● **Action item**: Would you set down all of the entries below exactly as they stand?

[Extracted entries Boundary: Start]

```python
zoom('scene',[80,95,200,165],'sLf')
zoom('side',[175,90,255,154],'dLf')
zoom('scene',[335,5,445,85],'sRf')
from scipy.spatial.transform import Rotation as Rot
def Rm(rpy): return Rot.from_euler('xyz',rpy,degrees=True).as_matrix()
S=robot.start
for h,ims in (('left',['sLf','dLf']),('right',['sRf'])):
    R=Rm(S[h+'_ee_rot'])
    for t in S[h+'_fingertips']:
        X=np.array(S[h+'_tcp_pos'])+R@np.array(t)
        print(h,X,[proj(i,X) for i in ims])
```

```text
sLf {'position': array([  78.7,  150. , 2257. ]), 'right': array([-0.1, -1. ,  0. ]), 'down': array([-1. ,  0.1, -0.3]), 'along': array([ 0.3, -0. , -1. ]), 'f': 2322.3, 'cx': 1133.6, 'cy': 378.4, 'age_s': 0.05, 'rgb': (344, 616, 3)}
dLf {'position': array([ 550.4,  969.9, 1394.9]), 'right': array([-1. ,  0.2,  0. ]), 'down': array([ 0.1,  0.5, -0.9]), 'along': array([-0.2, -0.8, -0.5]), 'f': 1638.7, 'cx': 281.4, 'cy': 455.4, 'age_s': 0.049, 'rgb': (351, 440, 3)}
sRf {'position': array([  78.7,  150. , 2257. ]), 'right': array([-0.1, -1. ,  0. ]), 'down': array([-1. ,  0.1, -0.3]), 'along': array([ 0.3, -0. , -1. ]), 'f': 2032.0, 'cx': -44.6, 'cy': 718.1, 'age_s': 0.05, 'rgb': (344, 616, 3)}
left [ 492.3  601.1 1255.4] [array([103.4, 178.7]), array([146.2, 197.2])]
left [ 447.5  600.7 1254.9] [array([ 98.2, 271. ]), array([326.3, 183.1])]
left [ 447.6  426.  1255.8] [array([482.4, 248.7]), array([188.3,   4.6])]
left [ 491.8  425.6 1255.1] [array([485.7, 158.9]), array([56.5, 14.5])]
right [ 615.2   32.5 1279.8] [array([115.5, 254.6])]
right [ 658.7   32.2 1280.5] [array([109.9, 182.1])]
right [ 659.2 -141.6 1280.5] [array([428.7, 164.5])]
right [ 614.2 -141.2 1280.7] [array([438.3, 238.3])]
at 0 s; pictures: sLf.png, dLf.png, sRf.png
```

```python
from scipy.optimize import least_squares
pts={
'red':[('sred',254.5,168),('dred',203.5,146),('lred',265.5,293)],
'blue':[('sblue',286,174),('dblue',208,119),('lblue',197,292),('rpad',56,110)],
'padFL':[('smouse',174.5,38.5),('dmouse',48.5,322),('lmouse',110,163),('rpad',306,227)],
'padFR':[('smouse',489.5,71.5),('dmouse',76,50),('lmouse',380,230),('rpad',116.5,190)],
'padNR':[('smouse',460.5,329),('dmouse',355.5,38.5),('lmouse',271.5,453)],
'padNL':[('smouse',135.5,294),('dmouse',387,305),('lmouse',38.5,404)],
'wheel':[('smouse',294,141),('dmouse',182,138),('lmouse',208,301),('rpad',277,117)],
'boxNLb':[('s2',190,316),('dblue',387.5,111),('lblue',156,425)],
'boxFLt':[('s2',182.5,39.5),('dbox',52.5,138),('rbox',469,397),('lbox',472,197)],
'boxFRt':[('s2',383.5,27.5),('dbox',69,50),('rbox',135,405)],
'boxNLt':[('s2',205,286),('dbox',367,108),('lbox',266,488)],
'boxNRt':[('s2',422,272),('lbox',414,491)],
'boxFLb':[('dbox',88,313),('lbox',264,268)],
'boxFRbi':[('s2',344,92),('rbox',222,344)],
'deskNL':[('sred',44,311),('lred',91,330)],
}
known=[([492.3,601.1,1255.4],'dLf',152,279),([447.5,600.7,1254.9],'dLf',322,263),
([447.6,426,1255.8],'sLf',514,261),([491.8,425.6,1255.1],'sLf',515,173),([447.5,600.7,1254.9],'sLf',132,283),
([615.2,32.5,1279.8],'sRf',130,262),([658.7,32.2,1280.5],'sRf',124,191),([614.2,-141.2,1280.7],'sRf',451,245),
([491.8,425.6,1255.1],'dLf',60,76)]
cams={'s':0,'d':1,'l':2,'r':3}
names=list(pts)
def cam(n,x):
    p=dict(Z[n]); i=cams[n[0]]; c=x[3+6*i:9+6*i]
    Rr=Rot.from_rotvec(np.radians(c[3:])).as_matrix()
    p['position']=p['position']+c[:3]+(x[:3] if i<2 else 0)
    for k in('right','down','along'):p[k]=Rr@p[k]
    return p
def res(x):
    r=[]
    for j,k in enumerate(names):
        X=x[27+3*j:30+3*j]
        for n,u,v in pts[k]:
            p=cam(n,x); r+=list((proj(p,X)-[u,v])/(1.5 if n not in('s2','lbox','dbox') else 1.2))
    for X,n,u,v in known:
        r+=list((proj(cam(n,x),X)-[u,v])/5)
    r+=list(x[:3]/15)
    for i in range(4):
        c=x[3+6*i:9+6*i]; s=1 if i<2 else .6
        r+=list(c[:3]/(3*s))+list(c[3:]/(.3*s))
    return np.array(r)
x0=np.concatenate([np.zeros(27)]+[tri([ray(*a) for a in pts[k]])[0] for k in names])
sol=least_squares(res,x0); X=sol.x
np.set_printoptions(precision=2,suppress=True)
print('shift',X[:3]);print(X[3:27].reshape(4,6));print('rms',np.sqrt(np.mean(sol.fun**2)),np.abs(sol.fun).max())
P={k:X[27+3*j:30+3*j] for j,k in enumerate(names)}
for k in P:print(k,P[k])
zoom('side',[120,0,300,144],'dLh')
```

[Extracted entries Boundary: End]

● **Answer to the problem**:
```python
zoom('scene',[80,95,200,165],'sLf')
zoom('side',[175,90,255,154],'dLf')
zoom('scene',[335,5,445,85],'sRf')
from scipy.spatial.transform import Rotation as Rot
def Rm(rpy): return Rot.from_euler('xyz',rpy,degrees=True).as_matrix()
S=robot.start
for h,ims in (('left',['sLf','dLf']),('right',['sRf'])):
    R=Rm(S[h+'_ee_rot'])
    for t in S[h+'_fingertips']:
        X=np.array(S[h+'_tcp_pos'])+R@np.array(t)
        print(h,X,[proj(i,X) for i in ims])
```

```text
sLf {'position': array([  78.7,  150. , 2257. ]), 'right': array([-0.1, -1. ,  0. ]), 'down': array([-1. ,  0.1, -0.3]), 'along': array([ 0.3, -0. , -1. ]), 'f': 2322.3, 'cx': 1133.6, 'cy': 378.4, 'age_s': 0.05, 'rgb': (344, 616, 3)}
dLf {'position': array([ 550.4,  969.9, 1394.9]), 'right': array([-1. ,  0.2,  0. ]), 'down': array([ 0.1,  0.5, -0.9]), 'along': array([-0.2, -0.8, -0.5]), 'f': 1638.7, 'cx': 281.4, 'cy': 455.4, 'age_s': 0.049, 'rgb': (351, 440, 3)}
sRf {'position': array([  78.7,  150. , 2257. ]), 'right': array([-0.1, -1. ,  0. ]), 'down': array([-1. ,  0.1, -0.3]), 'along': array([ 0.3, -0. , -1. ]), 'f': 2032.0, 'cx': -44.6, 'cy': 718.1, 'age_s': 0.05, 'rgb': (344, 616, 3)}
left [ 492.3  601.1 1255.4] [array([103.4, 178.7]), array([146.2, 197.2])]
left [ 447.5  600.7 1254.9] [array([ 98.2, 271. ]), array([326.3, 183.1])]
left [ 447.6  426.  1255.8] [array([482.4, 248.7]), array([188.3,   4.6])]
left [ 491.8  425.6 1255.1] [array([485.7, 158.9]), array([56.5, 14.5])]
right [ 615.2   32.5 1279.8] [array([115.5, 254.6])]
right [ 658.7   32.2 1280.5] [array([109.9, 182.1])]
right [ 659.2 -141.6 1280.5] [array([428.7, 164.5])]
right [ 614.2 -141.2 1280.7] [array([438.3, 238.3])]
at 0 s; pictures: sLf.png, dLf.png, sRf.png
```

```python
from scipy.optimize import least_squares
pts={
'red':[('sred',254.5,168),('dred',203.5,146),('lred',265.5,293)],
'blue':[('sblue',286,174),('dblue',208,119),('lblue',197,292),('rpad',56,110)],
'padFL':[('smouse',174.5,38.5),('dmouse',48.5,322),('lmouse',110,163),('rpad',306,227)],
'padFR':[('smouse',489.5,71.5),('dmouse',76,50),('lmouse',380,230),('rpad',116.5,190)],
'padNR':[('smouse',460.5,329),('dmouse',355.5,38.5),('lmouse',271.5,453)],
'padNL':[('smouse',135.5,294),('dmouse',387,305),('lmouse',38.5,404)],
'wheel':[('smouse',294,141),('dmouse',182,138),('lmouse',208,301),('rpad',277,117)],
'boxNLb':[('s2',190,316),('dblue',387.5,111),('lblue',156,425)],
'boxFLt':[('s2',182.5,39.5),('dbox',52.5,138),('rbox',469,397),('lbox',472,197)],
'boxFRt':[('s2',383.5,27.5),('dbox',69,50),('rbox',135,405)],
'boxNLt':[('s2',205,286),('dbox',367,108),('lbox',266,488)],
'boxNRt':[('s2',422,272),('lbox',414,491)],
'boxFLb':[('dbox',88,313),('lbox',264,268)],
'boxFRbi':[('s2',344,92),('rbox',222,344)],
'deskNL':[('sred',44,311),('lred',91,330)],
}
known=[([492.3,601.1,1255.4],'dLf',152,279),([447.5,600.7,1254.9],'dLf',322,263),
([447.6,426,1255.8],'sLf',514,261),([491.8,425.6,1255.1],'sLf',515,173),([447.5,600.7,1254.9],'sLf',132,283),
([615.2,32.5,1279.8],'sRf',130,262),([658.7,32.2,1280.5],'sRf',124,191),([614.2,-141.2,1280.7],'sRf',451,245),
([491.8,425.6,1255.1],'dLf',60,76)]
cams={'s':0,'d':1,'l':2,'r':3}
names=list(pts)
def cam(n,x):
    p=dict(Z[n]); i=cams[n[0]]; c=x[3+6*i:9+6*i]
    Rr=Rot.from_rotvec(np.radians(c[3:])).as_matrix()
    p['position']=p['position']+c[:3]+(x[:3] if i<2 else 0)
    for k in('right','down','along'):p[k]=Rr@p[k]
    return p
def res(x):
    r=[]
    for j,k in enumerate(names):
        X=x[27+3*j:30+3*j]
        for n,u,v in pts[k]:
            p=cam(n,x); r+=list((proj(p,X)-[u,v])/(1.5 if n not in('s2','lbox','dbox') else 1.2))
    for X,n,u,v in known:
        r+=list((proj(cam(n,x),X)-[u,v])/5)
    r+=list(x[:3]/15)
    for i in range(4):
        c=x[3+6*i:9+6*i]; s=1 if i<2 else .6
        r+=list(c[:3]/(3*s))+list(c[3:]/(.3*s))
    return np.array(r)
x0=np.concatenate([np.zeros(27)]+[tri([ray(*a) for a in pts[k]])[0] for k in names])
sol=least_squares(res,x0); X=sol.x
np.set_printoptions(precision=2,suppress=True)
print('shift',X[:3]);print(X[3:27].reshape(4,6));print('rms',np.sqrt(np.mean(sol.fun**2)),np.abs(sol.fun).max())
P={k:X[27+3*j:30+3*j] for j,k in enumerate(names)}
for k in P:print(k,P[k])
zoom('side',[120,0,300,144],'dLh')
```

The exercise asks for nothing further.